Stats on Newly Re-plastered Pool

jdgraham13

Member
Mar 20, 2019
8
Texas
I've had my 20k gallon plastered pool (D.E. Filter) for about 3.5 years now. I'm a new user of this forum and am looking to step up my pool game. This year we had our pool re-plastered and re-tiled. The contractor completed their upkeep of the pool a few weeks ago. I've upgraded to the TF-100 chemical kit and ran my first tests today. My results are below.

The chlorine levels seem a bit high and I'm not exactly sure how it got there. With my first kit that I used last week the levels seemed lower but in the good range. I used tabs/pucks and added 3 about 1 week ago.

How do I look?

FC: 13 (seems very high)
CC: 0.5
pH: 7.4
CH: 375 (a little high?)
TA: 120 (too high?)
CYA: 30
CSI: 0.04 (assuming 0 borates and 0 salt)
 
Welcome to TFP JD.

Has water been in your pool for over 30 days?

What test kit did you use?

Your tests look ok. I would not adjust anything right now. Let your FC drift down to 4-6 and maintain it there. Add MA when your ph gets to 7.8 and reduce it to 7.4. Your TA should come down over time with the MA. Your CH is where it is due to your fill water. Nothing you can do about it.

Do you have an autofill? What is the pH, TA, CH of your fill water?

If you are going to hang around here for advice please put details of your pool in your signature. See What we need to know to answer your questions
 
Thank you for the feedback.

The test kit I used today was the TF-100. The water has been in the pool for almost 2 months now. I do not have an auto-fill, so right now I just fill it with my hose. These are the stats on the source water:

pH: 7.7
CH: 250
TA: 250

Signature added. Thank you again!
 
Last edited:
Fill water with a pH of 7.7 and a TA of 250 does not pass a reasonability test. With that TA you would have a pH over 8.

Please retest your pool water and fill water following the directions below. I think you have a common testing problem. Drop size matters with the TA test. Static electicity and forcing a drop out can give you small drops. From Extended Test Kit Directions

  • Sometimes a static electric charge can build up on the R-0009 dropper bottle tip, causing the drops to be smaller than usual and making the test read higher than actual. You can prevent this by wiping the tip of the dropper bottle with a damp cloth or tissue before you start and after each drop.
  • Hold the dropper bottles vertically and squeeze gently, so that drops come out slowly and seem to hang on the tip of the dropper bottle for a moment before falling.
  • If you expect that your TA level is extremely high, you can do the test so that each drop is 25, instead of 10, to speed up the process and save on reagent usage. Use 10 ml of pool water, 1 drop of R-0007, 3 drops of R-0008, and multiply the number of drops of R-0009 by 25 to get your TA level.
 
Out h on 250 fill and 375 pool ch! Someone added a bunch of Cal hypo! Make sure to cross that off your list of forms of clorine you can use. You can use triclor tabs until cya gets in the 40 range then switch to bleach, the tabs are keeping you pH down so when on bleach keep a better eye on pH.
 
Great input! I've gone ahead and done the measurements again (TA x 2) and was sure to be much more careful and precise. Also this time I used the method with 10ml vs. 25ml of water. These results are different and probably more accurate. Thanks for the tips.

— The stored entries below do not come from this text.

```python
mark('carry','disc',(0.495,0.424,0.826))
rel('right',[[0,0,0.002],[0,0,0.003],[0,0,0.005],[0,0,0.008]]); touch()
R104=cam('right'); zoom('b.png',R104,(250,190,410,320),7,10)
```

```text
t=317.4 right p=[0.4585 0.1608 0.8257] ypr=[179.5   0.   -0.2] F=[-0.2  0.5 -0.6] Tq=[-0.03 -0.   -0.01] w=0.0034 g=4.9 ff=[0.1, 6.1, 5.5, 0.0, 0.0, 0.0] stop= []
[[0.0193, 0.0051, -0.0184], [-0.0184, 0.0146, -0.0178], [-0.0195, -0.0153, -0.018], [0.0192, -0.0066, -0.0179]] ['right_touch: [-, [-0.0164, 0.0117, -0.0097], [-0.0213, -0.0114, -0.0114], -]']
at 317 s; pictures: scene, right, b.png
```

What are your thoughts on these revised numbers?

Pool FC: 7.5 (13 first time, I must not have x 0.5)
Pool CC: 0.5 (same as first time)
Pool CYA: 40 (was between 30 and 40, but slightly closer to 40)
Pool PH: 7.6 (0.1 lower than first measurement)
Source PH: 7.5 (0.2 lower than first measurement)
Pool CH: 325 (50 lower than first measurement)
Source PH: 275 (25 higher than first measurement)

Pool TA:
First Sample: 100 (Flashed red at 3 drops and stayed red at 4 drops)
Second Sample: 100 (Flashed red at 3 drops and stayed red at 4 drops)

Source TA:
First Sample: 175 (Flashed red starting at 4 drops and stayed red at 7 drops)
Second Sample: 175 (Flashed red at 5 drops and stayed red at 7 drops)
 
Always round UP on CYA.

TA sounds more reasonable.

You get into the groove of testing with practice.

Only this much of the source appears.